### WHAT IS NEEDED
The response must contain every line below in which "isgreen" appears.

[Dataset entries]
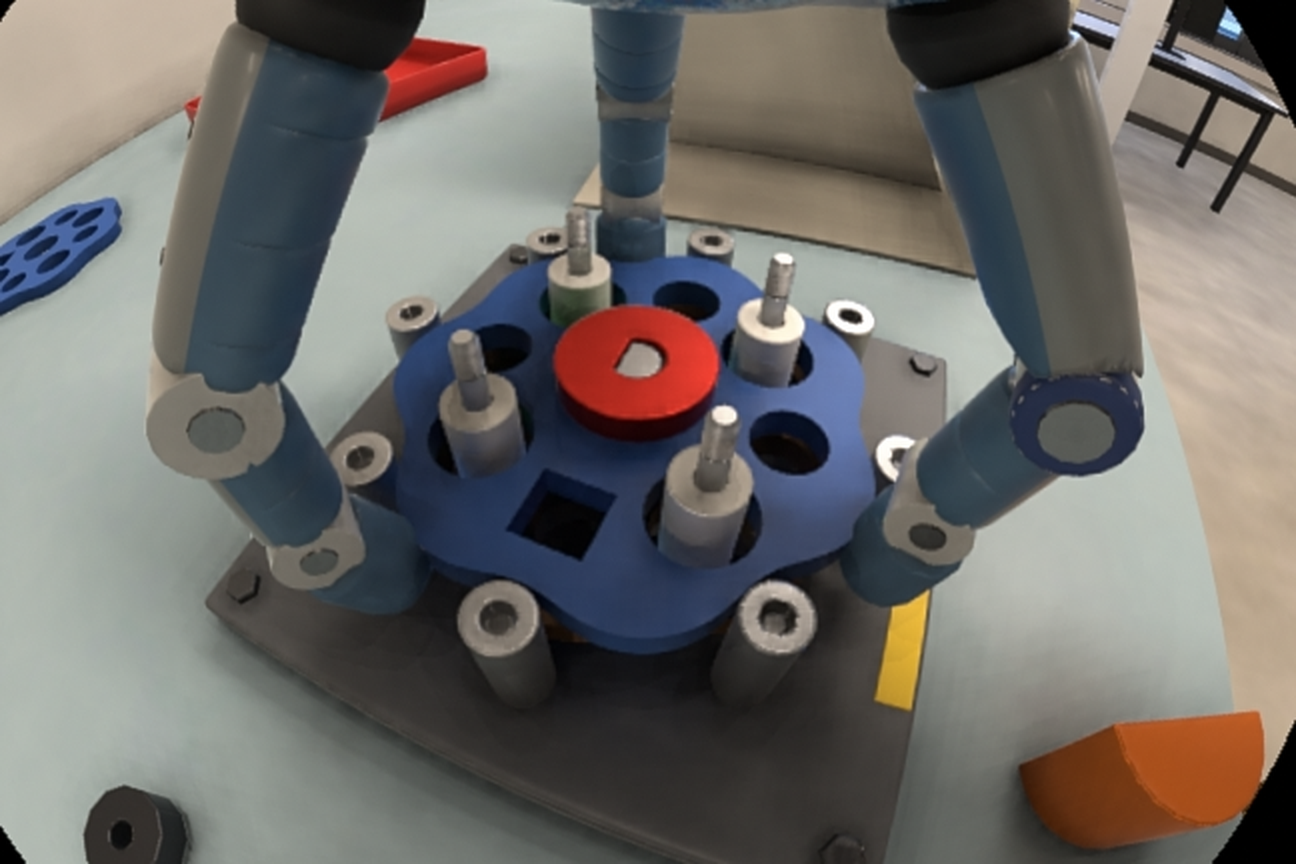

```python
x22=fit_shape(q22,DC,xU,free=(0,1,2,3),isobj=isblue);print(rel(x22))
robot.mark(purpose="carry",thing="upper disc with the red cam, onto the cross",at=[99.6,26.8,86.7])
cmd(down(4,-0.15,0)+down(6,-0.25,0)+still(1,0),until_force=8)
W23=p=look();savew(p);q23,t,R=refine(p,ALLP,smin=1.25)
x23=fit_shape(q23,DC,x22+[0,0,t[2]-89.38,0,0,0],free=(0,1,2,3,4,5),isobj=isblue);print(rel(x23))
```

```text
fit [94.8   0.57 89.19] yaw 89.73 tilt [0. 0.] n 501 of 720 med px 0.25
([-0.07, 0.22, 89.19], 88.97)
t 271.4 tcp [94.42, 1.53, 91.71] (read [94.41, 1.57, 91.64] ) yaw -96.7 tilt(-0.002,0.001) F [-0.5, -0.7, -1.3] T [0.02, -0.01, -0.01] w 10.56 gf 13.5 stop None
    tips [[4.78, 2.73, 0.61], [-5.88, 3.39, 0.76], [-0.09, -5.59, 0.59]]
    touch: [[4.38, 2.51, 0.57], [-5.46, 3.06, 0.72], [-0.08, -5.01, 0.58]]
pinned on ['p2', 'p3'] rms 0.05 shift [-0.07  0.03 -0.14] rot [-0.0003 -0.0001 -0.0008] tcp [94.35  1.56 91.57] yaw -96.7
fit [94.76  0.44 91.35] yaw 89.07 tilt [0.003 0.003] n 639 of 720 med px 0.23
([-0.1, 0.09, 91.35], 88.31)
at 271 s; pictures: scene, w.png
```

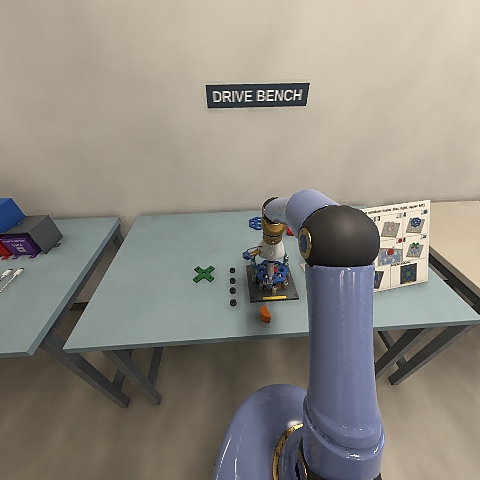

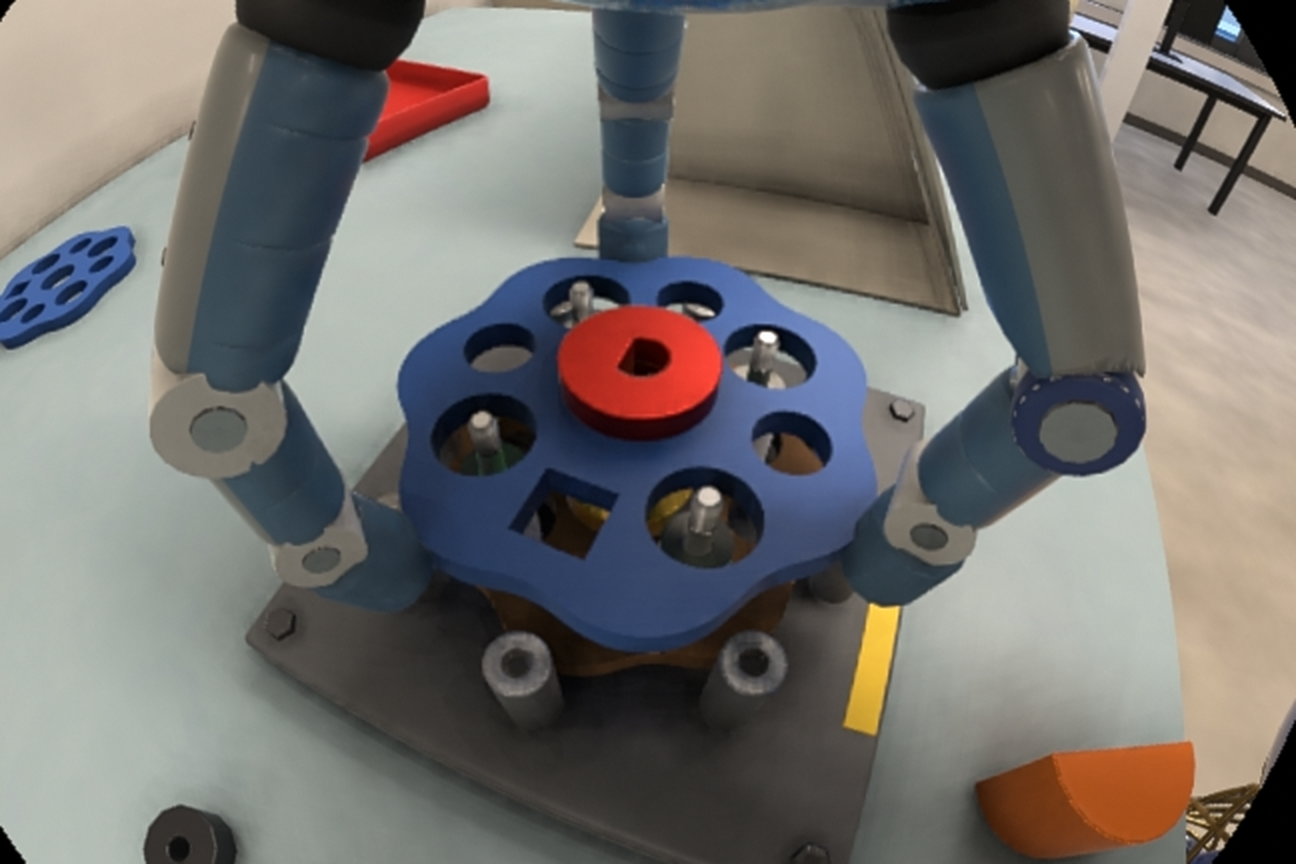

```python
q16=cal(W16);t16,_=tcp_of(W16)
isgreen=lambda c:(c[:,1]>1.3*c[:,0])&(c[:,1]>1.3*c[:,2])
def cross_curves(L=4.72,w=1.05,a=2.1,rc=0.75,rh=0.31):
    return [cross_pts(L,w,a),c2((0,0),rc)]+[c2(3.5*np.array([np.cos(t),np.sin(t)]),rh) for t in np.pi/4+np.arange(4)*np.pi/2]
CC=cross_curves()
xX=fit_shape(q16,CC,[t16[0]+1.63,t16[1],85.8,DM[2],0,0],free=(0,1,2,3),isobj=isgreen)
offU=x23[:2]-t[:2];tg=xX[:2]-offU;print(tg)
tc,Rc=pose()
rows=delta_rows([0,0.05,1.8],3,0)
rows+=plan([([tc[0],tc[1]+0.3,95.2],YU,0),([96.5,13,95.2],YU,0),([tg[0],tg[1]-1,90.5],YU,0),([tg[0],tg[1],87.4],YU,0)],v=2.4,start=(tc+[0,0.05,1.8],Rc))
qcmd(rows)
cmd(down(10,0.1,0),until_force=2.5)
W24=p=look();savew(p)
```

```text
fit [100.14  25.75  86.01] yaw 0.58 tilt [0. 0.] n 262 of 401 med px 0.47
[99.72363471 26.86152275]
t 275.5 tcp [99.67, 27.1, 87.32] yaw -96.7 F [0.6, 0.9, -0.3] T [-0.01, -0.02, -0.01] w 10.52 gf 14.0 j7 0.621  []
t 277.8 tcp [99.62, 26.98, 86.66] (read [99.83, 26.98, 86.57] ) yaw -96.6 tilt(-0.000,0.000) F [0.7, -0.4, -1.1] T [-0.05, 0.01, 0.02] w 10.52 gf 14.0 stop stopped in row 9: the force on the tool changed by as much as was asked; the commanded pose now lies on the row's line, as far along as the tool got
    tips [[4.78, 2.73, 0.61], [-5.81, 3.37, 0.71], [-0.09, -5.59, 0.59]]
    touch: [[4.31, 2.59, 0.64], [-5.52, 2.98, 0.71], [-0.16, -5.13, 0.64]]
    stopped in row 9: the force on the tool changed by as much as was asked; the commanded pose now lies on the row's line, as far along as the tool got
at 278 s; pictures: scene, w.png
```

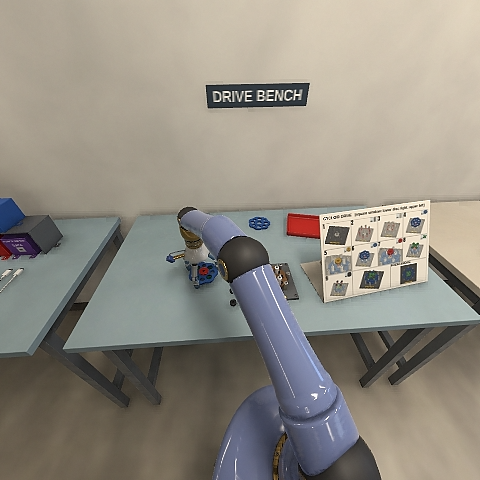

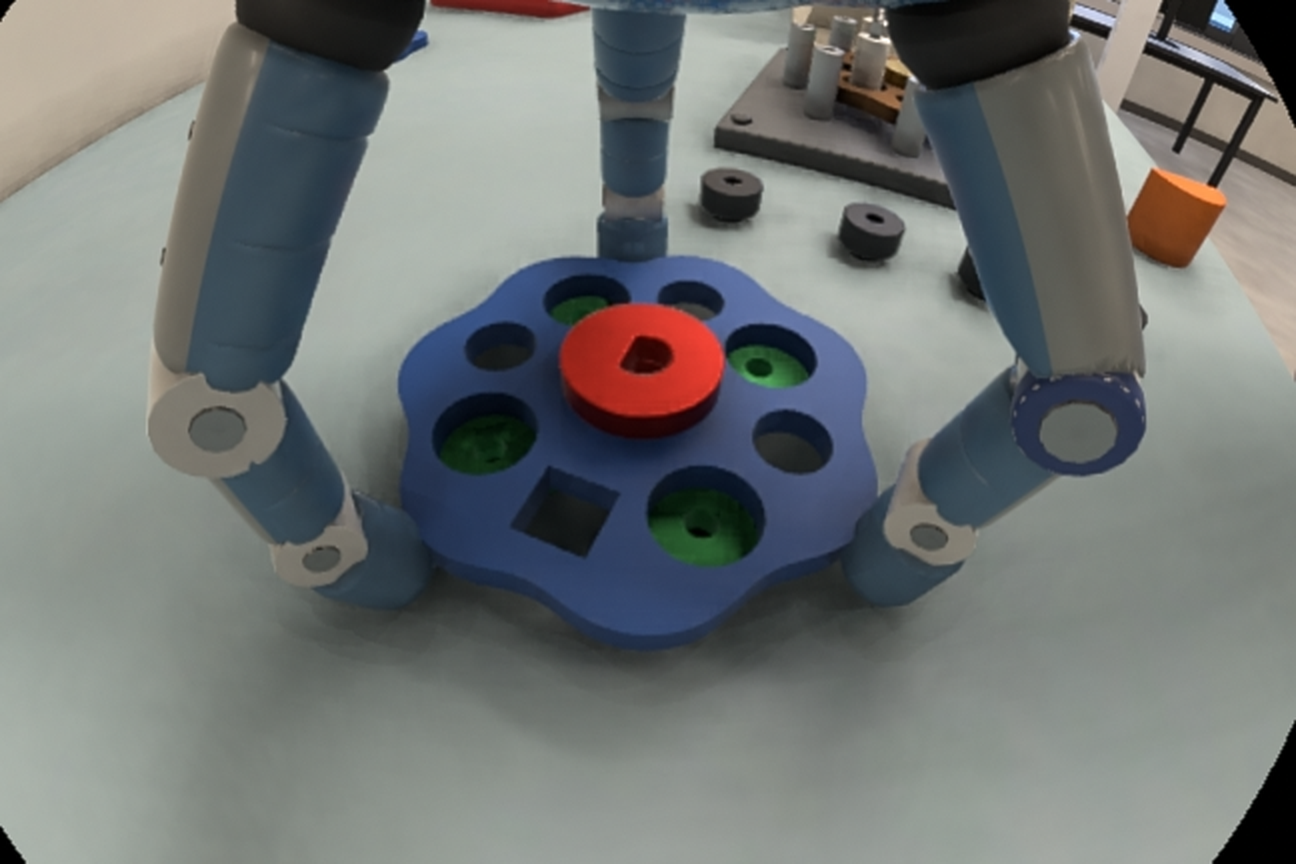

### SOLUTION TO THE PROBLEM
isgreen=lambda c:(c[:,1]>1.3*c[:,0])&(c[:,1]>1.3*c[:,2])
xX=fit_shape(q16,CC,[t16[0]+1.63,t16[1],85.8,DM[2],0,0],free=(0,1,2,3),isobj=isgreen)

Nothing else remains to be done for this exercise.